Johan Sørensen

What's interesting about MagLev

One of the more interesting presentations at this years RailsConf seems (I wasn’t at the conference myself) to have been the one about MagLev. Lots of excitement, a fair bit of koolaid-drinking and a good round of healty sceptism.

But the real interesting part of MagLev to me isn’t the claimed performance numbers (though that in itself may be interesting, but not until we know how ruby-conformant the final product is going to be). What’s really interesting is the Gemstone/S based persistance part of MagLev, along with the distributed VM part, and not at least Gemstone (the company) itself, with a long experience of creating dynamic language VMs.

And yes, so far it might be mostly koolaid (since none of us outside Gemstone has used it), but I seem to remember a certain Ruby webframework being called samething similar in 2004, and continued to receive trash even after its release. History will probably repeat itself here with the arm-chair experts.

I for one find traditional relational databases lacking in a lot of problem-domains, that’s why I’m interested in (admititly young) projects such as CouchDB, StrokeDB and Neo4j, and anything else that teases my mind with new posibilities. Yes, Facebook, Skype and others scales MySQL/Postgres indeed, but it’s interesting to note that the reasons for that is probably more developer culture and experience related. While the Gemstone Smalltalk implementation seems to cater more towards wildly enterprising sectors, such as the financial and shipping markets, where the demand is quite different from sending virtual vampires to your friends. Then again, that argument works the other way as well.

I don’t think ActiveRecord is no-where near being the perfect way to persist objects, rather I think it’s one of the better ways to map objects to a relational database. There’s a small syntactic difference there, between an enhanced class (by inheriting from ActiveRecord::Base) and an object you interact with just as you would with any other object, which in turn is persisted across machines and sessions as those very same pure objects.

People playing around with a shared global object store made by a company who has been doing it for 15+ years is a good thing. Who knows, maybe hopefully someone will get inspired to write something new based on ideas we’ll get from using MagLev. Maybe Seaside (or something similar in spirit) will find its way back to its Ruby roots. Maybe even other Ruby implementation hackers will start to implement something similar to Gemstone at the bottom.

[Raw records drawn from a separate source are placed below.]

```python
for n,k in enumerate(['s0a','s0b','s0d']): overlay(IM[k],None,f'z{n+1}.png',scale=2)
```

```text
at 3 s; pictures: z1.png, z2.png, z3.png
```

What’s also interesting is that Gemstone the company even does this to begin with. I hope it’s because they see Ruby as something they could help with their dynamic language VM experience. But moreso it might be because they see real business value in Ruby, and being able to provide a fast, scalable platform for enterprises who mgiht feel that Smalltalk is a bit old fashioned for todays developers, but dynamic enough to give them flexibility while being able lean against a vendor. Of course, I know little of Gemstone the company or their customers, but that that seems to be the tune as of lately.

From the sounds of it, MagLev is not going to be completely open source, but I’m with Giles Bowkett and Wincent Colaiuta on this one, while the majority of the Rails community says things should be F/OSS, that has never stopped them from using mostly closed-source things like Macs and Textmate. As long as it’s shiny, works great and gets the job done, the majority of Rails developers will happily use it. And that in itself is fine.

Maybe it’ll MagLev really will be fast, maybe it’ll inspire people and make their work enjoyable, maybe it’ll allow certain applications to scale easier, maybe it’s persistance model will be a joy to work with. And Maybe, just maybe, it’ll be friggin’ sweet. But I, for one, welcome our new Object overlords and can’t wait to see what they’re upto because anything doing interesting things to, or with, Ruby is a good thing.


Comments:

  1. Dr Nic Says:


    Whilst macs + textmate are closed-source they are both very extensible + configurable and have thriving OSS communities built off them, fwiw.

  2. Johan Sørensen Says:


    Indeed there is, and from the sound of it Maglev will also be partially OSS, so there’s no reason why the same kind of community couldn’t be built around it.

  3. David Whittington Says:


    I actually do not use Textmate or a Mac in large part because they are closed source. That’s not to say I mind other people using them, but it does make a difference to me.

  4. Tammer Saleh Says:


    Another difference is that we so far haven’t staked our production applications on close source platforms. There’s an easy migration path from textmate to any other editor (and the same is true for all development tools we use), but once you start using the object persistence of maglev, you’re locked in.

  5. Adrian Madrid Says:


    I wasn’t at RailsConf so I didn’t witness the presentation but I’m interested mostly in the replicated OODB built into the environment. If the performance was upto par with MRI I would still use something like that. My problem is that it is still something I can’t get my hands on and who knows when I would be able to. I don’t mind the business model either as long they only target Fortune 500 companies and poor folks like me can use it. I guess I’ll have to learn to be patient.

    AEM

  6. sensei Says:


    Maybe it’ll sell more copies of GemStone/S ;-) GemStone is bloody awesome.